In the meantime, though, I don't mind the extra work involved in making sure that everything's there. I agree that such precision is not needed for manual results, but for servers, there's many more variables involved and many more things that can go wrong--that's just the nature of their comparatively more complex setup. So therefore I'd rather spend an extra 5 minutes in processing than have, say, a whole range with conflicting duplicate results (a la Beyond's situation that I referenced earlier), or other such undesirable situations. :smile:

So, to sum up: in the future I'll be sure to combine non-primed and primed k's back into one results file at the end of processing to keep that consistent on your end.
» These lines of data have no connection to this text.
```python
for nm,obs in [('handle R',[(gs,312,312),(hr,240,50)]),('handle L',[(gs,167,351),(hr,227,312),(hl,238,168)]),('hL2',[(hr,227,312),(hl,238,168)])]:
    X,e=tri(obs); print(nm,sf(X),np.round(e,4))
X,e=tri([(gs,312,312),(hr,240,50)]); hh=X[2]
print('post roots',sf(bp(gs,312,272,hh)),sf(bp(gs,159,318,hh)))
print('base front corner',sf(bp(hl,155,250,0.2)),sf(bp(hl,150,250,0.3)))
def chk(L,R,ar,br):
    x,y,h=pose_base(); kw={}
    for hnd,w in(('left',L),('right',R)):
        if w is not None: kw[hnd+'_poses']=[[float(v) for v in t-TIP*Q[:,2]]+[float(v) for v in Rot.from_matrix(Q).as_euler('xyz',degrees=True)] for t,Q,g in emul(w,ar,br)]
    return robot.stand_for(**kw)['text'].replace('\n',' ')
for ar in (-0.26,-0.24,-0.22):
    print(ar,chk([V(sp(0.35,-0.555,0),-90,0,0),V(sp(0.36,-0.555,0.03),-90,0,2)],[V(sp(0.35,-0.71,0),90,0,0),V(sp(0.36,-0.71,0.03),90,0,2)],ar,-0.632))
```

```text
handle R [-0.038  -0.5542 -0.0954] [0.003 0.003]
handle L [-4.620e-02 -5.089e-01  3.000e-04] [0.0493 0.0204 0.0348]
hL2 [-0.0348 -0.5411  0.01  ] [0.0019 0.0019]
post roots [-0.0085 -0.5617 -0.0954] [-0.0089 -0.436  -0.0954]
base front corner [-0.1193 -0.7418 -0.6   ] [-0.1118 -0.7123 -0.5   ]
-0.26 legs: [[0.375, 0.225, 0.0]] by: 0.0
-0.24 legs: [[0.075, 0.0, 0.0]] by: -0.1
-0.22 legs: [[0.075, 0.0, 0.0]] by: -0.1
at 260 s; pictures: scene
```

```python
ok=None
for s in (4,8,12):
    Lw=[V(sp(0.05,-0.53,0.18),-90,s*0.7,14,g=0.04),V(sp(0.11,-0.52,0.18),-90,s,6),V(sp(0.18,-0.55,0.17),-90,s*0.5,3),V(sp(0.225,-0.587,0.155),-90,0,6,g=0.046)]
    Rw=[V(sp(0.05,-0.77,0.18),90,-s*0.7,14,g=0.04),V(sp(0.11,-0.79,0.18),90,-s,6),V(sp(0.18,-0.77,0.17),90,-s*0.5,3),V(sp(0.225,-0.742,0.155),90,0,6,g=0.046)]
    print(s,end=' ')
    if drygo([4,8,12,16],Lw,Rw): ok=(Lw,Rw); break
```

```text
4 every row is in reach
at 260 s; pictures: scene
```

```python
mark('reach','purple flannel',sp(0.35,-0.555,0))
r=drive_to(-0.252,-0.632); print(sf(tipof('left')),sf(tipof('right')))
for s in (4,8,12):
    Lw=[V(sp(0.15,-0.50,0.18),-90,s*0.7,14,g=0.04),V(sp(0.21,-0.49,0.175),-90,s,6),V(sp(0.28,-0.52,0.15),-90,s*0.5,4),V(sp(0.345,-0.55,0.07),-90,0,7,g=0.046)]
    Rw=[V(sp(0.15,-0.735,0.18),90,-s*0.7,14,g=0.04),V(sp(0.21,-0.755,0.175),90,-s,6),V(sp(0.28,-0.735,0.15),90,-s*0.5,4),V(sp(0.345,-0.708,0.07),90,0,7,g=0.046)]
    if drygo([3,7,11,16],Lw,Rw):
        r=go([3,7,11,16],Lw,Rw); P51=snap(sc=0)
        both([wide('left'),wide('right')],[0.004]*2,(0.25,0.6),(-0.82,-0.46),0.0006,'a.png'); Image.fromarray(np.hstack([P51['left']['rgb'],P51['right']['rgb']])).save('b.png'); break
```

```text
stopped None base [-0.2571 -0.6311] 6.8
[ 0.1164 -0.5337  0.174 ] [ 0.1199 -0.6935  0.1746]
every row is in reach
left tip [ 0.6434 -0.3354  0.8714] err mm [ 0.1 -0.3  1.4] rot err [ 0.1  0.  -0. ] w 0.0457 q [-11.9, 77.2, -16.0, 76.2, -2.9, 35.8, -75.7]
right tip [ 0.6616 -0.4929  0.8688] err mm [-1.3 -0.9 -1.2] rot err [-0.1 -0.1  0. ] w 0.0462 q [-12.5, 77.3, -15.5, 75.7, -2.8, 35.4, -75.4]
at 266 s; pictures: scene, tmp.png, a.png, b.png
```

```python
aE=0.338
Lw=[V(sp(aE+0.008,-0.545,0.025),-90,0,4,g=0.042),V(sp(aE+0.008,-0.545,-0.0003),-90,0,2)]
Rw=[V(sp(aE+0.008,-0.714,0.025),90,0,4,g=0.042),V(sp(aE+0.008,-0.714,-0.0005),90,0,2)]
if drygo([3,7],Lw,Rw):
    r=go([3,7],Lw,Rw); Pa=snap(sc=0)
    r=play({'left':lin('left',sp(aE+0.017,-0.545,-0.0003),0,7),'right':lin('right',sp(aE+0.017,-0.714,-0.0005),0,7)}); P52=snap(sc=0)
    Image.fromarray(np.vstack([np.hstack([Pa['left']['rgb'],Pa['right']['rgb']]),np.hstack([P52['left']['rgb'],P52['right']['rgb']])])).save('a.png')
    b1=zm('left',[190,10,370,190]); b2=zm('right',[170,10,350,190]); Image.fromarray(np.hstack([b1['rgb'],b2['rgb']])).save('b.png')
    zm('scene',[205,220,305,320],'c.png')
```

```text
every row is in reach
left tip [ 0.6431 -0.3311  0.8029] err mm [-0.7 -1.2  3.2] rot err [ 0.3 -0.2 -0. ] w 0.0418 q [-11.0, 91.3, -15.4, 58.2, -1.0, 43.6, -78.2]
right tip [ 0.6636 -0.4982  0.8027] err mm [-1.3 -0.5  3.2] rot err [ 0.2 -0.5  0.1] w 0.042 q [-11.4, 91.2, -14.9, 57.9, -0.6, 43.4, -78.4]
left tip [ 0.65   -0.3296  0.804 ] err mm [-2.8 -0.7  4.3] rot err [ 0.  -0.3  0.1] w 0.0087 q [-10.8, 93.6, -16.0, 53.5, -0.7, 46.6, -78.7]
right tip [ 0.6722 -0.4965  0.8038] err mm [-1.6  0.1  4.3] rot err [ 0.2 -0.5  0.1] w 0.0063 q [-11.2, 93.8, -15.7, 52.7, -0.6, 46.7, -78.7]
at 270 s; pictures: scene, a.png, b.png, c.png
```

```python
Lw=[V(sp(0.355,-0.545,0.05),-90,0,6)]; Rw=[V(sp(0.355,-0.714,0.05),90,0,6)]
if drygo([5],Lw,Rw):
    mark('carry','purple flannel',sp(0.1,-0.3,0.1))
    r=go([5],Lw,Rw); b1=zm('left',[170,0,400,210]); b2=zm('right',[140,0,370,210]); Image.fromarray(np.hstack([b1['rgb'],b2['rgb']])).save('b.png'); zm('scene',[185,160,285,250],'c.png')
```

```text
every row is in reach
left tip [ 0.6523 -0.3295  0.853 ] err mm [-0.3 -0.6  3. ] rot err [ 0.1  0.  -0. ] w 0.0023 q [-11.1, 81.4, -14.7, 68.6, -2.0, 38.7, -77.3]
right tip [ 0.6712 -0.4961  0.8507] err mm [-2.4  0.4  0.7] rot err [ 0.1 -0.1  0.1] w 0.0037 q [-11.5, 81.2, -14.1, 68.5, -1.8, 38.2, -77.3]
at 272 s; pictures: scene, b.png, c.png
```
Never mind how much work it takes on my end to do that; just think of it as extra incentive for me to automate it further. :wink:

'My' R1019 has a CK=4 and the only remaining k=2 is at n=105600 so far (taking about 2200s for one test), so i thought i missed something such a prime at low n-value or a algebraic value.

Primes are (still) not predictable like: 'Oh, a low k-value... I will find a prime for n<25k!'

So for this only one small k and CK it's a tremendous work to do and from time to time, mostly newbies think it's easy to prove such thing.
I'm continuing this and it may take some months to reach 200k (my goal for now).

[QUOTE]'My' R1019 has a CK=4 and the only remaining k=2 is at n=105600 so far (taking about 2200s for one test), so i thought i missed something such a prime at low n-value or a algebraic value.

Primes are (still) not predictable like: 'Oh, a low k-value... I will find a prime for n<25k!'[/QUOTE]

Predictable NOT. I just reported R376 with a CK = 144 and was proven with ALL the primes < n=2500. Go figure.

[QUOTE=gd_barnes;211029]Yes, I'm sure quite a few will fall by n=100K. Keep in mind, though, that the k's/bases remaining at n=25K are generally lower weight, sometimes much lower weight, than the ones remaining at n=5K. The percentage of k's/bases found prime for n=25K-100K will be quite a bit less than n=5K-25K. n=25K-100K would also probably take 50-75 times longer to search than n=5K-25K. :smile:[/QUOTE]

Would it be worth someone's time to compute the weight for each k in the single k conjecture thread? that would give users an idea as to how easy/difficult it might be to prove the conjecture.